26 января авангардный батальон Рейнгардта выступил к Амге. Операция по «овладению г. Якутском» вступила в решающую стадию. Пепеляев, оставшись в Усть-Миле, собирает здесь все вышедшие из Нелькана подразделения, проводит съезд алданских якутов, получает от них мясо, фураж и лошадей для обоза, посылает партизан Артемьева к селу Петропавловское – помешать тамошнему гарнизону красных соединиться с амгинским. Он энергичен и деятелен, но вечерами в его дневнике множатся записи вроде следующей: «Опять чаще и чаще стали повторяться приступы тоски. Такое отчаяние охватывает, что порой кажется – нет, дальше не в силах переносить. Раньше тосковал о прошлом, прошлое виделось в счастливом, отрадном виде. Теперь оно рисуется бесконечно уныло, как зимняя, длинная-длинная дорога».

Пустынная дорога среди снегов сейчас каждый день у него перед глазами.

Сухой якутский мороз грозит обморожением и смертью, но не простудой, и если молодой, физически очень крепкий Пепеляев то и дело простужается, это тоже говорит о его душевном нездоровье. Когда исчезнут сомнения в правильности избранного пути, прекратятся и бронхиты. А пока у него опять высокая температура: «С утра еще встал больным, болела голова, жар. Лошадь попалась тряская, тупая, седло невозможно изломано, одно дерево. Утром съел кусок лепешки. До вечера устал, даже к лучшему, что лошадь встала. Весь разбитый, остановился в лесной избушке. Разболочился совсем, в избушке тепло, семья 15 человек, все голые, голодные, дети кричат. Ночью был кошмар: приходила какая-то старуха – ужас какой-то! – но все же я ее оттащил от себя и с криком проснулся.
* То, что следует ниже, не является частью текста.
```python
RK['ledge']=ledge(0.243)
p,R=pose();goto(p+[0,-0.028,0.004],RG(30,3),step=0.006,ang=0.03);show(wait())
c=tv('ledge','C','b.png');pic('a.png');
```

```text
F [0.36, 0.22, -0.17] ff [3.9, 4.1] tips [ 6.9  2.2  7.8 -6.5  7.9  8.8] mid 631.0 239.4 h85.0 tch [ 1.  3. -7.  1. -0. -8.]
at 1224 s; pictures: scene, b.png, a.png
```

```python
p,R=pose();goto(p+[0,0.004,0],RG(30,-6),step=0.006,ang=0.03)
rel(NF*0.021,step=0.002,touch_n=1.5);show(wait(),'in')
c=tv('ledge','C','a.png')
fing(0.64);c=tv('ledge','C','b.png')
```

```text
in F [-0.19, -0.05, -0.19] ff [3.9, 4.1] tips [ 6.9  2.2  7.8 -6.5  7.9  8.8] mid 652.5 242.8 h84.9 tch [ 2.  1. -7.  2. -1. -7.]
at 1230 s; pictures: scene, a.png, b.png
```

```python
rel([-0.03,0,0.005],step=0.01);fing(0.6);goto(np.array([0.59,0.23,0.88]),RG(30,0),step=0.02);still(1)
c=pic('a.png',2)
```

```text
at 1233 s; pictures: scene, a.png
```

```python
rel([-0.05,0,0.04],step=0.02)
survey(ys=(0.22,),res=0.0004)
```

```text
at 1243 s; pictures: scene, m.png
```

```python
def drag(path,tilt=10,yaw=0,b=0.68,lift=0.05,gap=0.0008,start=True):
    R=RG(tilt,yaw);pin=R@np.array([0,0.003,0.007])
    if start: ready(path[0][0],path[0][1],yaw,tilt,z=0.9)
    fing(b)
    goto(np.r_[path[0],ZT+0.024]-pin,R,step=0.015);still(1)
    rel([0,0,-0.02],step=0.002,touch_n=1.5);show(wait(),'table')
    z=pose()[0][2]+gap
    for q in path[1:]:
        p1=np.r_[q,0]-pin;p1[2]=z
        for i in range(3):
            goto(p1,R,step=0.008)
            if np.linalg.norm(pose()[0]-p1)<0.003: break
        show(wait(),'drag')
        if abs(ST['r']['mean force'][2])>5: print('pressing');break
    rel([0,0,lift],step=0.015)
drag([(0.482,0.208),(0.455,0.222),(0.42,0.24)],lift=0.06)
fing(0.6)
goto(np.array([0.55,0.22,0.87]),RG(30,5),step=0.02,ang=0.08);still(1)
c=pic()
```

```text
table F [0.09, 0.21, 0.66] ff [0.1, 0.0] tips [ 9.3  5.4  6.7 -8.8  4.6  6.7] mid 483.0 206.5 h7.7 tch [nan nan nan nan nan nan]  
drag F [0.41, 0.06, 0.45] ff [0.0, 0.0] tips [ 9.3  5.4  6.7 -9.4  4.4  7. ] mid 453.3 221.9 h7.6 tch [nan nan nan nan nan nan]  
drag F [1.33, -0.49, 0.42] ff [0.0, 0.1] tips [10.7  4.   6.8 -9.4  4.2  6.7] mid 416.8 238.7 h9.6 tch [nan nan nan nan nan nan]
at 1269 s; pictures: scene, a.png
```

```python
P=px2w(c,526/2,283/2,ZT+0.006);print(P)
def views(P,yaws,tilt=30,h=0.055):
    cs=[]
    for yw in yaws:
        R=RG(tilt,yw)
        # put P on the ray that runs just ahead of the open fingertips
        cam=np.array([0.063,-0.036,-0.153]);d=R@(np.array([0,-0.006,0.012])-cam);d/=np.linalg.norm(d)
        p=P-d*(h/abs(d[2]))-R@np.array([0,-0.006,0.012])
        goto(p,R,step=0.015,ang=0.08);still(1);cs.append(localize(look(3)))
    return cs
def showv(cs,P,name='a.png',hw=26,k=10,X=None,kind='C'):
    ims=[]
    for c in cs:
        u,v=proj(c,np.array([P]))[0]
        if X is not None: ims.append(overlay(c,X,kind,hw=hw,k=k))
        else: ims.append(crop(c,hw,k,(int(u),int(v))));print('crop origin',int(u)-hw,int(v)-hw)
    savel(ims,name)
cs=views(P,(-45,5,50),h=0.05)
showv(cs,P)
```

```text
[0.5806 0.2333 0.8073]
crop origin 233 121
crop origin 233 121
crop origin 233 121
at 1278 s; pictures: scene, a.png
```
Был очень рад, что прогнал старуху. Лицо ее – лицо смерти».

Тогда же, 28 января, пик болезни миновал, он почувствовал себя лучше и вспомнил, что «сегодня день Св. Ангела Нины».

2

Из Амги, поговорив с Байкаловым по телефону, Строд отправил к нему Вычужанина с Нахой и нечаянно плененного пепеляевца в гимнастерке с солдатскими погонами, на которых все то, что обычно присутствует на погонах в виде трафаретов или нашивок, по-ученически было нарисовано и написано химическим карандашом.